Tallit with Matching Bag and Matching Kippah

All of our Gabrieli and Maaseh Oreg handwoven tallit sets are available with matching tallit bag and kippah. Most of our tallits are also available with a matching bag and you can generally find a nice kippah that matches well among the Raw Silk Yair Emanuel kippot we offer.

If you have any questions about tefillin, tallit sizing, letter embroidery, shipping time etc., be sure to see the many resources listed at the top of our webstore, and of course you can contact us with questions, and we’ll reply right away.

Bar Mitzvah Planning – Tallit & Tefillin

 Tallit, Tefillin  Comments Off on Bar Mitzvah Planning – Tallit & Tefillin
Apr 072013
 

If you’re starting to look for a bar mitzvah tallit and tefillin, hopefully you still have plenty of time until the bar mitzvah. From my experience there are two types of parents: the type who start looking for a tallit and tefillin two or three months before the bar mitzvah, and others who start looking two or three weeks ahead of the big day.

Choosing a Bar Mitzvah Tallit

If you’re looking for a traditional tallit, be sure it is made of wool tallit. Wool looks nicer, lasts longer and is the fabric of choice from a halachic standpoint. When comparing prices, be aware that the same tallit made of a synthetic material (typically acrylic) will cost at least 30% less. Most tallits are either all wool or all acrylic, but there are a few out there made of a wool/acrylic blend.

The more expensive type of wool tallit is made of a denser weave and may include special features such as wool corners and stain-resistant fabric. Many parents want a traditional-looking tallit, but want it personalized for their son. They may want to have a special atara (neckband) sewn on or have the bar mitzvah boy’s name embroidered on the tallit. Personally, I discourage name embroidery on the tallit, but certainly it’s very appropriate to have a name embroidered, in Hebrew or English, on a tallit bag. Expect to pay at least $1 per letter.

Thinking of buying a handwoven tallit? Although handwoven wool tallits are common, you will also come across cotton and silk. Gabrieli is the only tallit maker I know of that works with all three materials. Their wool and cotton look very similar, although the cotton is a bit thinner and smoother in texture. A handwoven silk tallit is not the sheer silk of a silk blouse, because thick silk yarns are used. Compared to wool and cotton, a handmade silk tallit is somewhat thinner, more details and has higher sheen.

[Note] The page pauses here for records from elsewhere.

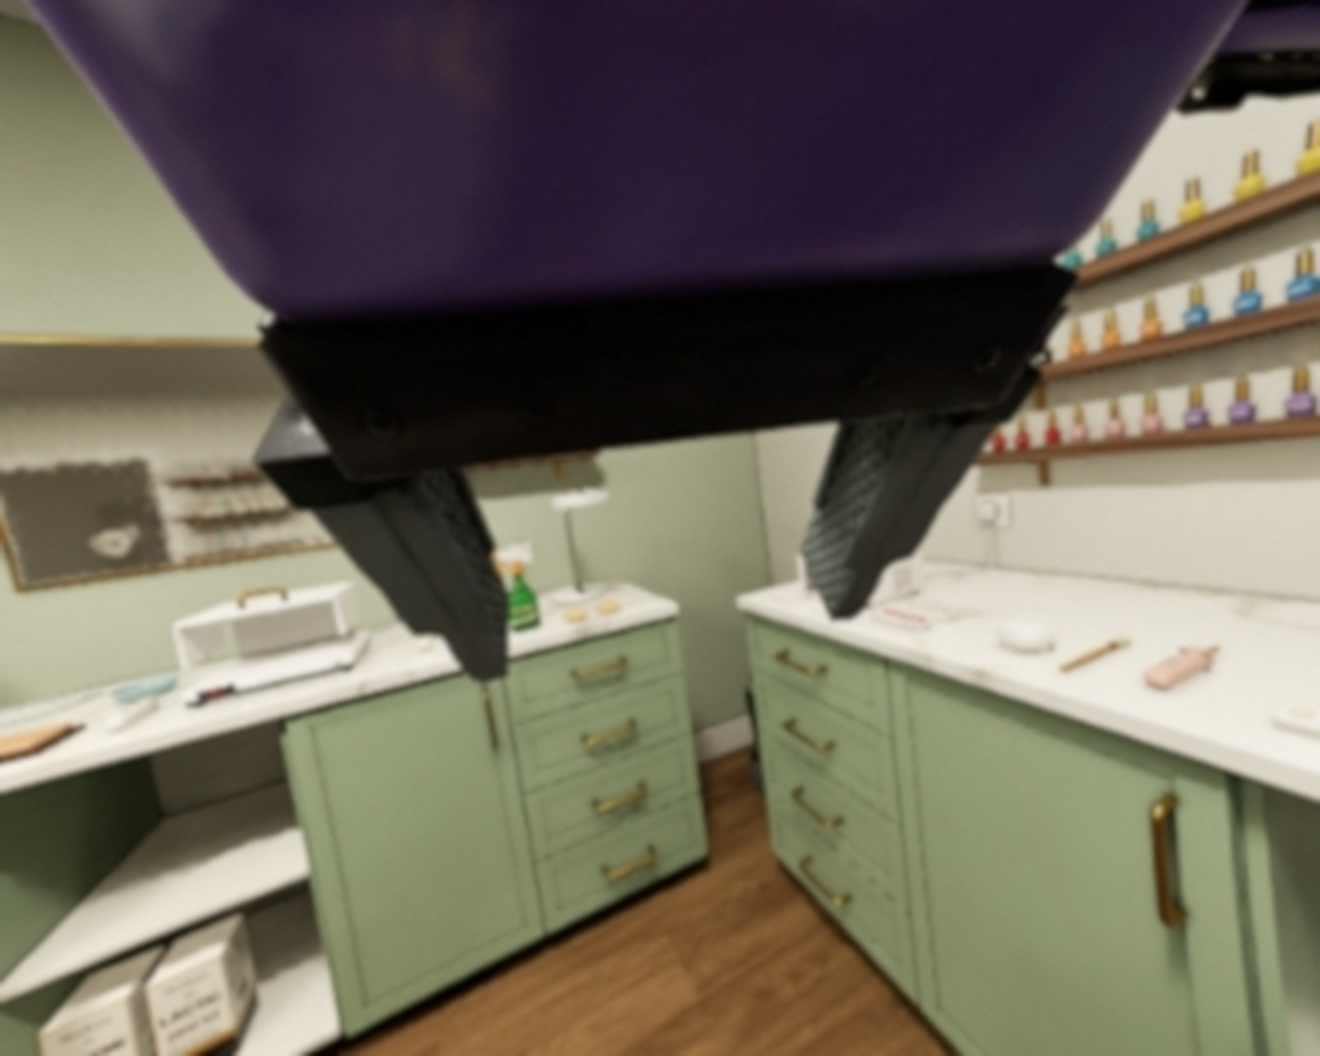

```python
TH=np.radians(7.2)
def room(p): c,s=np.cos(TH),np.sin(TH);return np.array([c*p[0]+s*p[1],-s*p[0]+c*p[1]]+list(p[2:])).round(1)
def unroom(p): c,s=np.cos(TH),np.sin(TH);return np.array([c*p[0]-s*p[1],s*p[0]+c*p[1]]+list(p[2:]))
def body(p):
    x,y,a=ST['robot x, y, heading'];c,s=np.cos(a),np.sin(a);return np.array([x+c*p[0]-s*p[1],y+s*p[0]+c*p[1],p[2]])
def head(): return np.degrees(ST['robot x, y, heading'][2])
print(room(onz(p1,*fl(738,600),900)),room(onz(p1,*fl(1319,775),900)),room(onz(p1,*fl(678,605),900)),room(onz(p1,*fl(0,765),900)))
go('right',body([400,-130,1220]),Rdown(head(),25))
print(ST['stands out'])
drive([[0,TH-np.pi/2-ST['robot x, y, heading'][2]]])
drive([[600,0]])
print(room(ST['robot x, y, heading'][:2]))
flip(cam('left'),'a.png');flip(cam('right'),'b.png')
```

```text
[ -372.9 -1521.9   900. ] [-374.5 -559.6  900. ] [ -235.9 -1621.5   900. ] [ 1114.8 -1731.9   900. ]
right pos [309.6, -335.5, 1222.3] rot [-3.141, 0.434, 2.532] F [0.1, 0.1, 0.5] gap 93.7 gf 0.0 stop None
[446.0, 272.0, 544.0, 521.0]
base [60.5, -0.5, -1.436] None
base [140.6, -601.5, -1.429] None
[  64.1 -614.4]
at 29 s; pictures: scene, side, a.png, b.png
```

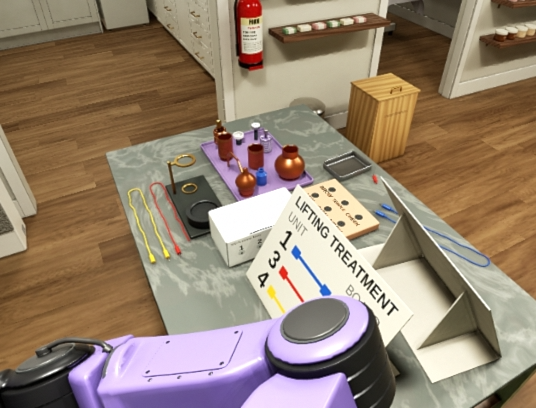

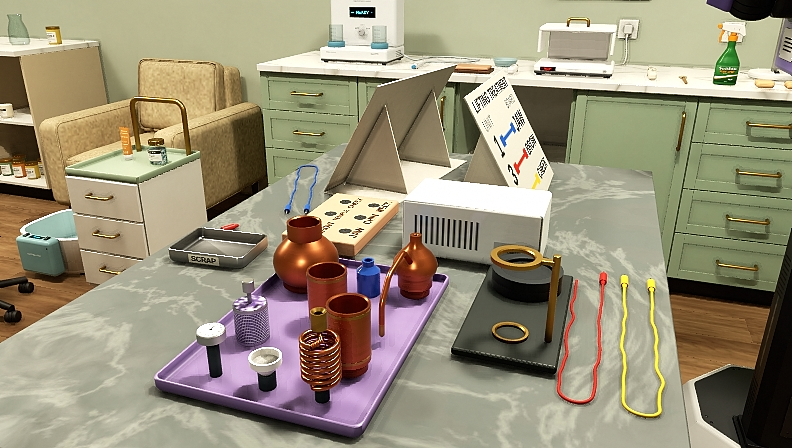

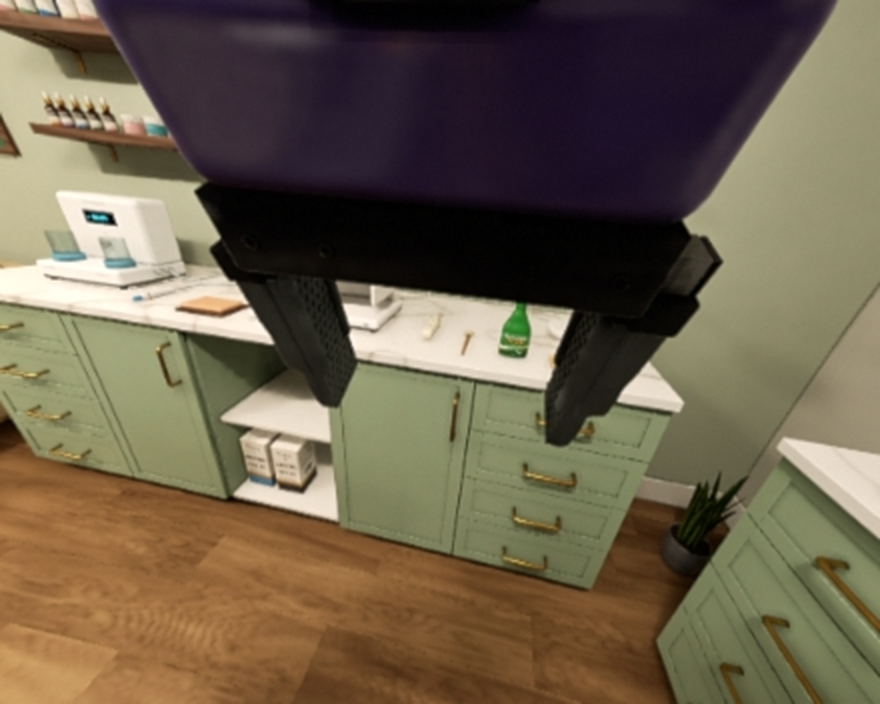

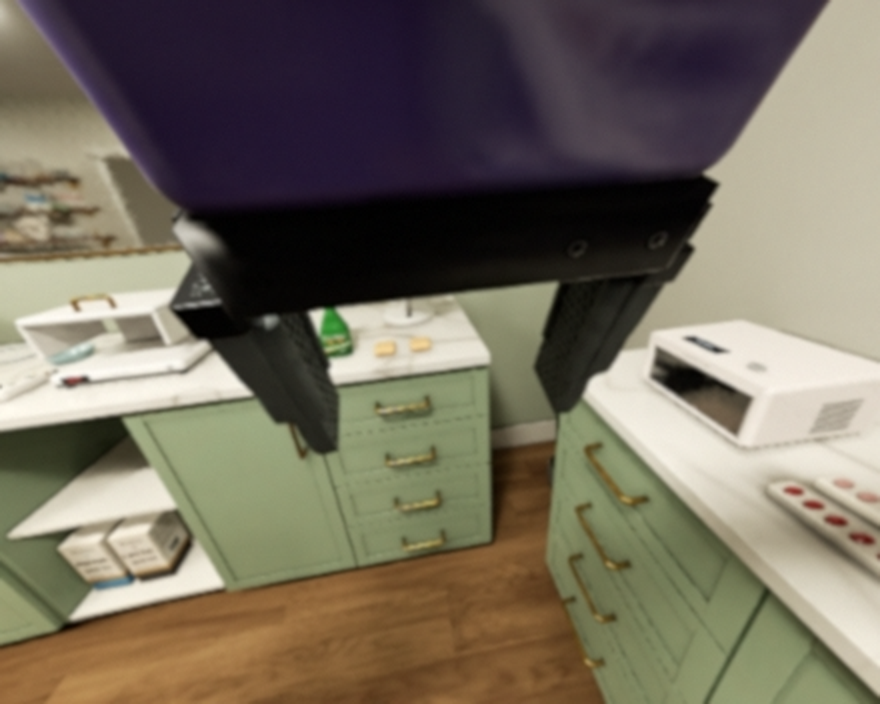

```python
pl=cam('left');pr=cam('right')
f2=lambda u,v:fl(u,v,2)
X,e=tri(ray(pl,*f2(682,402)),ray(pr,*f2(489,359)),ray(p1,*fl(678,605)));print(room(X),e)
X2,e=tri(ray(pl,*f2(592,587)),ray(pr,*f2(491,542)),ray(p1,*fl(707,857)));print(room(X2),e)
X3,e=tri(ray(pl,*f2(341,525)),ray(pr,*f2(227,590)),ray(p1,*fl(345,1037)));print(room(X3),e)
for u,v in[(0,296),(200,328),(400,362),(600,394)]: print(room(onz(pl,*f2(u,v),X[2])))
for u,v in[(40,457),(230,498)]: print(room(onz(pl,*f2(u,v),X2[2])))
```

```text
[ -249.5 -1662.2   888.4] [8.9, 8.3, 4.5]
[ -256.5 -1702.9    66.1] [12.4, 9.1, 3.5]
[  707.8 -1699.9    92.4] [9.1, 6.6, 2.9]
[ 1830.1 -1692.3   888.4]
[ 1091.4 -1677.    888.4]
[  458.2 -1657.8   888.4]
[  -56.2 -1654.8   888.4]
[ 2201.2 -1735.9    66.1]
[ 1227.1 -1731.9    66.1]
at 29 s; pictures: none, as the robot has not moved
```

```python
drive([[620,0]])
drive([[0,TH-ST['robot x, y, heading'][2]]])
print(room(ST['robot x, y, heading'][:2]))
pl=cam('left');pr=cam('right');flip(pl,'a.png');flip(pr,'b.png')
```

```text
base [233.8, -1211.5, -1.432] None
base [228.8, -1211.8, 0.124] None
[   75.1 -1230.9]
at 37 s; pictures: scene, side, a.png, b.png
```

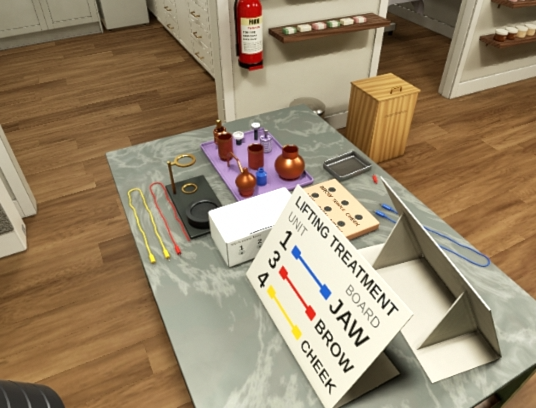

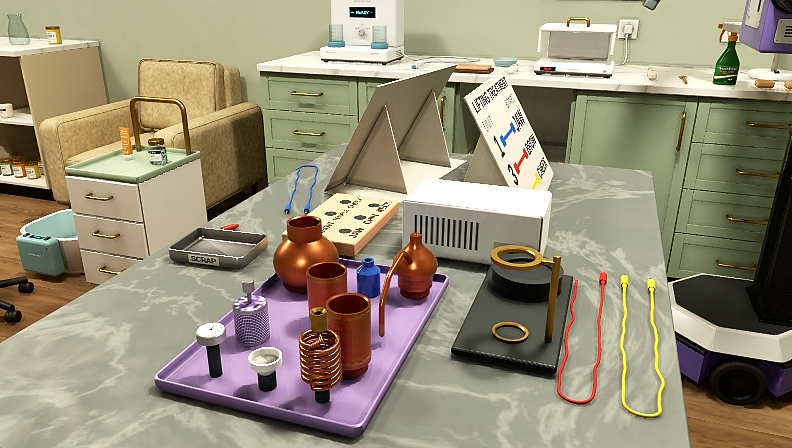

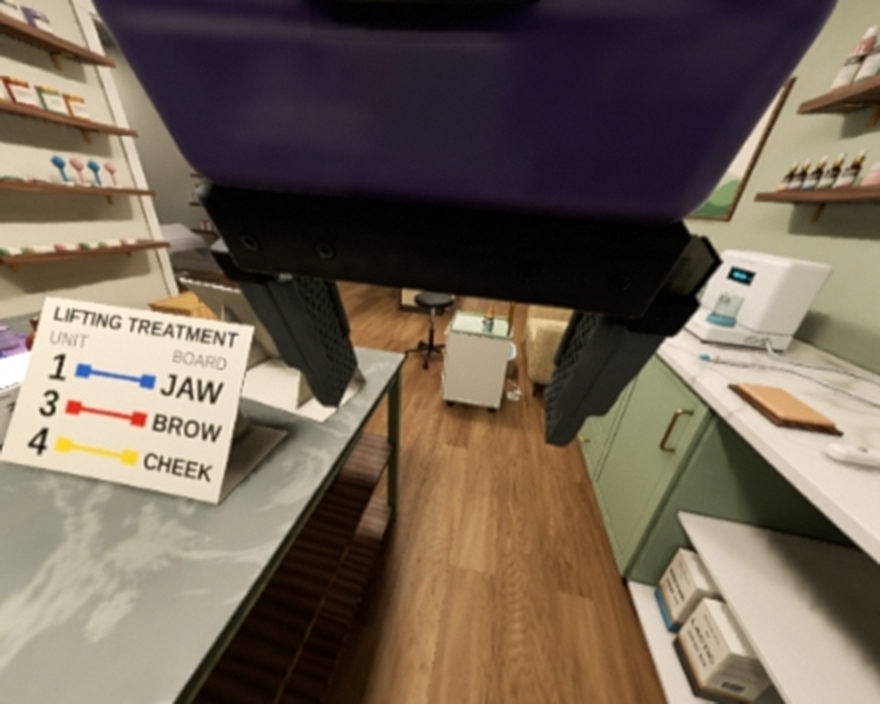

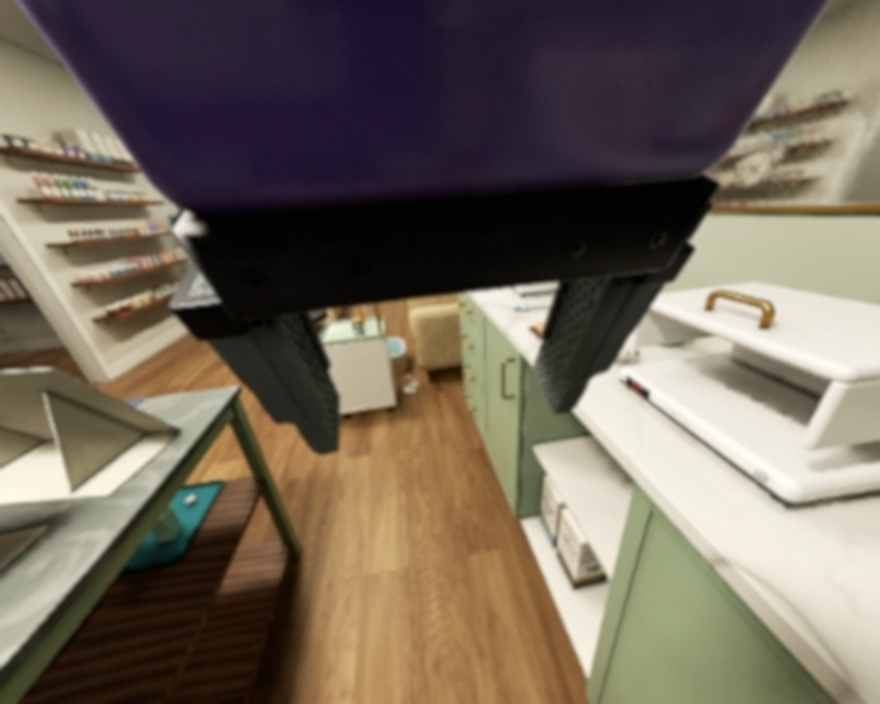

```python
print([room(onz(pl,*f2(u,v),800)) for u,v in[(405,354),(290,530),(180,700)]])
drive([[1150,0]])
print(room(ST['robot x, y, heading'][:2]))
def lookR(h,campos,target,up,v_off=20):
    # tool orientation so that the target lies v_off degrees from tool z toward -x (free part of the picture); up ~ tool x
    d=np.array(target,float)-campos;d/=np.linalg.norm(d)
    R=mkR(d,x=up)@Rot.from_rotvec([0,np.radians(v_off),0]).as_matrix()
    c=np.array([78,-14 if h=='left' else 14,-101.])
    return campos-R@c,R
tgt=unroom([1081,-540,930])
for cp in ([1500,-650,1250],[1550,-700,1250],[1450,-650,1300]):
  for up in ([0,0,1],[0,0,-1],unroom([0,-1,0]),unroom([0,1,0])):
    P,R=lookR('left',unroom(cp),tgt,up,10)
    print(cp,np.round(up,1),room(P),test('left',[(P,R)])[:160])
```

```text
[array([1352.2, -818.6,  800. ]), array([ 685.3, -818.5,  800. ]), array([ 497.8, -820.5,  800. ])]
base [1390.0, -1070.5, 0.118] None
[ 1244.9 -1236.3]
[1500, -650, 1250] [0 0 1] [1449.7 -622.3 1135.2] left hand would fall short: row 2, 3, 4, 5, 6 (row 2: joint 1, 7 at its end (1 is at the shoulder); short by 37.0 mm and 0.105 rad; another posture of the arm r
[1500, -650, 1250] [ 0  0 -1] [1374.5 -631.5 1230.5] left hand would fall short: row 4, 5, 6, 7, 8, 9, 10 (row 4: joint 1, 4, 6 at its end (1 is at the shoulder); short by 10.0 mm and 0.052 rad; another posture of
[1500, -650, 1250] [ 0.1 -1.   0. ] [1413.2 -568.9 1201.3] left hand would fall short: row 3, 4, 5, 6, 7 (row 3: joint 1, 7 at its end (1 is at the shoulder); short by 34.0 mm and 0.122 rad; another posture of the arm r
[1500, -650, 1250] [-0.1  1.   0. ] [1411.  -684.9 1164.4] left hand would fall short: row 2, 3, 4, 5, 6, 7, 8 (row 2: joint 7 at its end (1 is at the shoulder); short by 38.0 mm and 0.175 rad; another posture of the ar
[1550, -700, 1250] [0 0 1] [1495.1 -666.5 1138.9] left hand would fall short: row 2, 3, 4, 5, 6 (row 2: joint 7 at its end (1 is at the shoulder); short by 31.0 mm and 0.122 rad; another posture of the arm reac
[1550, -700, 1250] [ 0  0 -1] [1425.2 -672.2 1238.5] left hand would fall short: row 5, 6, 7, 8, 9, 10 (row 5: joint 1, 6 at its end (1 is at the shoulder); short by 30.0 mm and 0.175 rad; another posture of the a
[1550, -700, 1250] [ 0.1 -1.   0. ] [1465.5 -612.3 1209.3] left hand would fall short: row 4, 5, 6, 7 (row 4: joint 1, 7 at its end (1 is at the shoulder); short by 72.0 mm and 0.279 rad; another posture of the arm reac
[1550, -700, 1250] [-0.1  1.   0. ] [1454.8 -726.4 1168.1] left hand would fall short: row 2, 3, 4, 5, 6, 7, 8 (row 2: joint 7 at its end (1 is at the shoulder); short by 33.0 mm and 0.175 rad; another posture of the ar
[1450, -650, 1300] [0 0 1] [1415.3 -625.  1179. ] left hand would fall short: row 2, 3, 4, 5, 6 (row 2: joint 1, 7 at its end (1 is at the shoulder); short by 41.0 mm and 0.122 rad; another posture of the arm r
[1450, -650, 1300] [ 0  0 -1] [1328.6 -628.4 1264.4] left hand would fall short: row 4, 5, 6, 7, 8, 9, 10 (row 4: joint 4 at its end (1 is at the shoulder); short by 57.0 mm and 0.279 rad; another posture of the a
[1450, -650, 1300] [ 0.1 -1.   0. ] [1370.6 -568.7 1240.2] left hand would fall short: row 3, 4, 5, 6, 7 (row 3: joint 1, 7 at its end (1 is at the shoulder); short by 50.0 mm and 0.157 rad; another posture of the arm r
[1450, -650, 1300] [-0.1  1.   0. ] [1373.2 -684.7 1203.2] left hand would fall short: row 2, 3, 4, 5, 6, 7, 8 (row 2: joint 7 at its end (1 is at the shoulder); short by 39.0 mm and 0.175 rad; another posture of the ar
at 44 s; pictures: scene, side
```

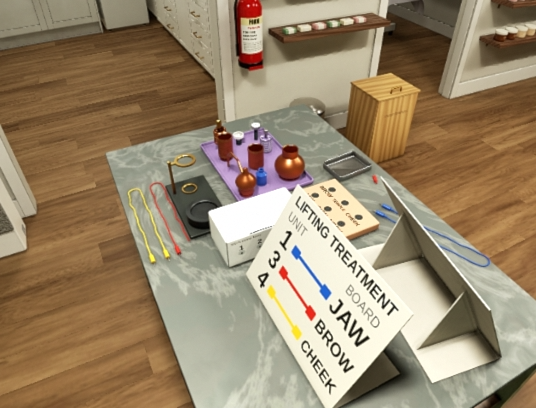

Keep in mind that a handmade wool tallit can cost anywhere from $200 to $600 and up.

Tallit Color Options

As noted above, the age-old wool tallit is invariably white with black stripes. Some Sephardic Jews have a custom of opting for a white tallit with white stripes, which has a very elegant and distinguished look. Ivory and off-white handwoven tallits look traditional, yet unique and distinctive at the same time. White with blue stripes seems to be a popular choice among bar mitzvah tallit buyers, possibly because it is not too eccentric, yet adds a bit of color and flare.

Buy traditional tallit for bar mitzvah>>

Bar Mitzvah Tefillin

Keep in mind that the halacha specifically states that one should spend more money on tefillin than on the tallit (Mishnah Berurah). Beware of bar mitzvah packages, which usually come with very poor quality tefillin that could easily be not kosher. In fact, often the tallit that comes with such package deals is also mediocre quality.

What is inside the boxes?
The box of the tefillin shel rosh (head tefillin) has four separated compartments, each with a specially prepared parchment or vellum (known as klaf) on which a different passage from the Torah is written? The tefillin shel yad (arm tefillin) has a single compartment containing a parchment with verses.

How are the Torah passages on the tefillin parchments written?
The texts must be written on properly prepared parchment or vellum called klaf. The style of the lettering varies among Jews of different backgrounds (e.g. Sephardic, Ashkenazi, Chabad), but the halachic requirements are almost identical.
The parchments placed inside a set of tefillin must be written by a trained sofer, or ritual scribe. A sofer should be stricty observant, have exemplary character and be knowledgeable about the laws of sofrut. After learning the halachic intricacies of sofrut the sofer-in-training generally does an apprenticeship (shimush) under an expert scribe. By the time a sofer writes his first set of tefillin he has typically spent 2-3 years learning his craft.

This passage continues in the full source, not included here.